The trouble is bad reputations aren’t lost that easily. A generation of cynical middle-class customers have already decided that McDonald’s is a tarnished brand. Supply-chain transparency is that kind of challenge: It’s rarely the top thing on consumers’ minds, but it is an issue that sticks in the imagination. And when newer, less tarnished players like Chipotle arrive, consumers can tacitly exercise the prejudices and cross the street. The lesson for other firms: If you have problems in your supply chain, don’t let the critics get there first.

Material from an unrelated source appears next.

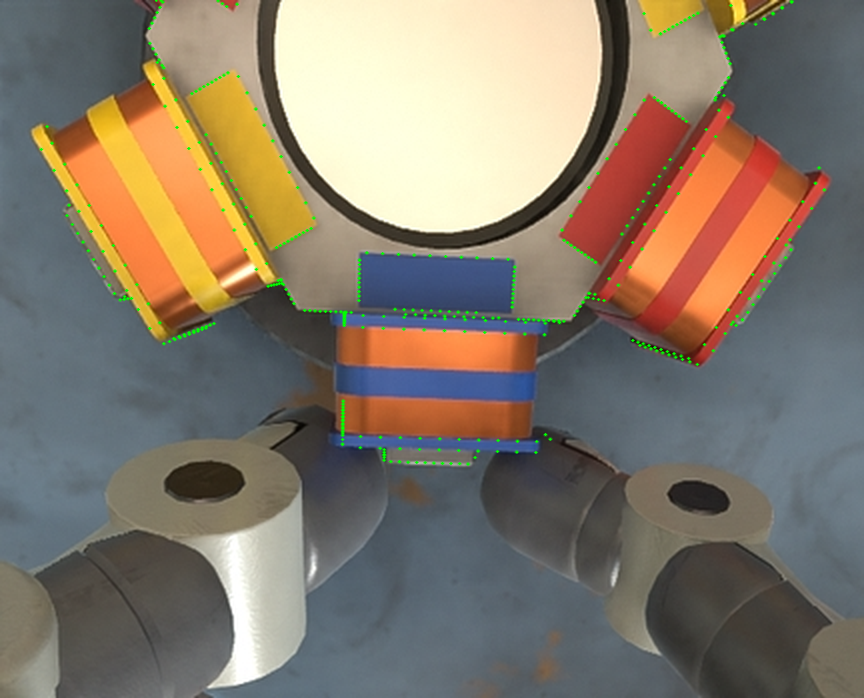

Global operations need consistent global standards. Despite the great strides that McDonald’s has made in some markets, its progress and practices have not been uniform. Last year McDonalds — and other major food companies — were plunged into a food safety scandal in China. This is a case of your defense being as strong as your weakest point. Bad headlines about foreign operations tell consumers, “This company still can’t be trusted.” And such bad news doesn’t just reduce the impact of your good work elsewhere; it means that its credibility is fundamentally undermined. So firms need to be cautioned: Supply-chain transparency initiatives are not a normal program to be rolled out region by region.

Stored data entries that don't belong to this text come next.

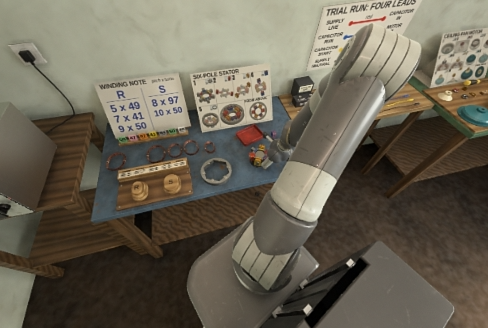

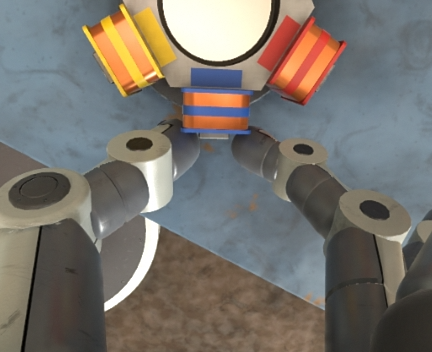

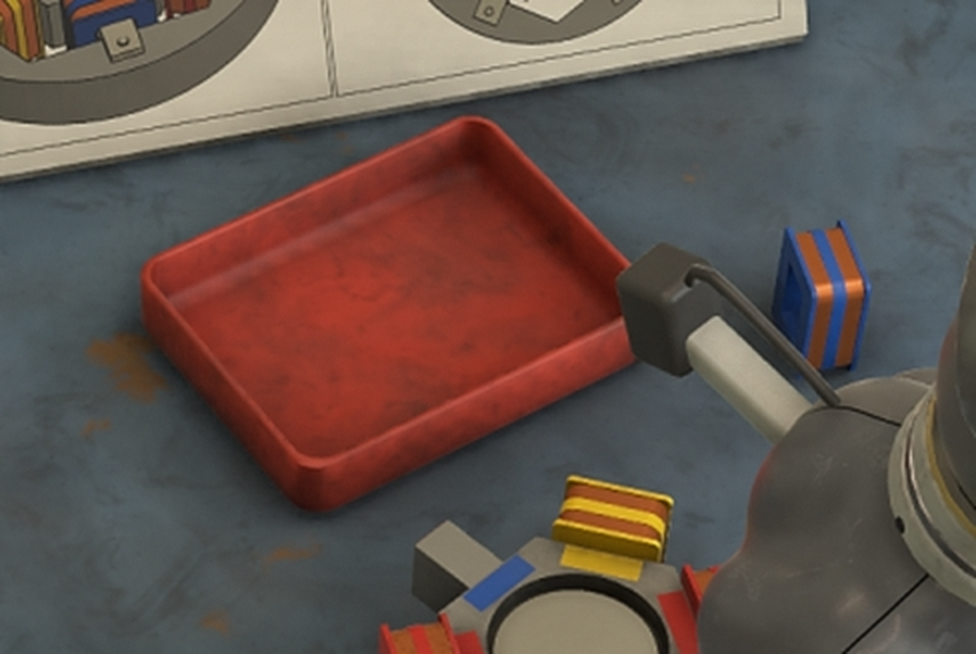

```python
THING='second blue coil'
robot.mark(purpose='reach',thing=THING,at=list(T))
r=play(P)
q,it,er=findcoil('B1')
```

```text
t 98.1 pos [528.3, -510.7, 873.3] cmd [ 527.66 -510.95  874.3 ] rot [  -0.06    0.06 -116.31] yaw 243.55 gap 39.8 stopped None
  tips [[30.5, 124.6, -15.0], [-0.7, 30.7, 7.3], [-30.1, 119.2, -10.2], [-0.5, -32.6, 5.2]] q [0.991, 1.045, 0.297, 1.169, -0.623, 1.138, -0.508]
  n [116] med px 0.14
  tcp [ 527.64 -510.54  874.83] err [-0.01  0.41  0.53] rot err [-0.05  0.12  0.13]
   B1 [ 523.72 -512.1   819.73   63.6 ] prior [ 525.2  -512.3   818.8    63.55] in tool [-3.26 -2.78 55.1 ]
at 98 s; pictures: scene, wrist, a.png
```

Sometimes transparency has paradoxical consequences
Let’s return to those videos with Grant Imahara. “Look,” they declare, “it’s real wholesome meat!” Imahara holds up great chunks of flesh from the conveyor as if to say, “Appetizing!” But even hard-core carnivores like me blanch queasily at this amount of dead animal. OK, you’ve convinced me there is no pink slime, but you’ve reminded me that this whole process is kind of horrific. That’s one of the curses of transparency of provenance: I might now approve of your food-safety practices, but you’ve just reminded me of things that, deep down, I don’t want to know. This is a paradox that firms in a wide range of industries will inevitably need to grapple with. (Question: What does an unethical shirt factory look like to a naïve consumer? Answer: Appalling. Question: What does an ethical shirt factory look like? Answer: In truth, still pretty appalling.)
Both stories detail very different reasons for supply chain transparency being business critical and although very different examples they both come down to two key areas we must get right:
- Relationships
- Trust
I for one am glad about that because they were the two things I loved about supply chain management in the 1990’s and they are well overdue a comeback.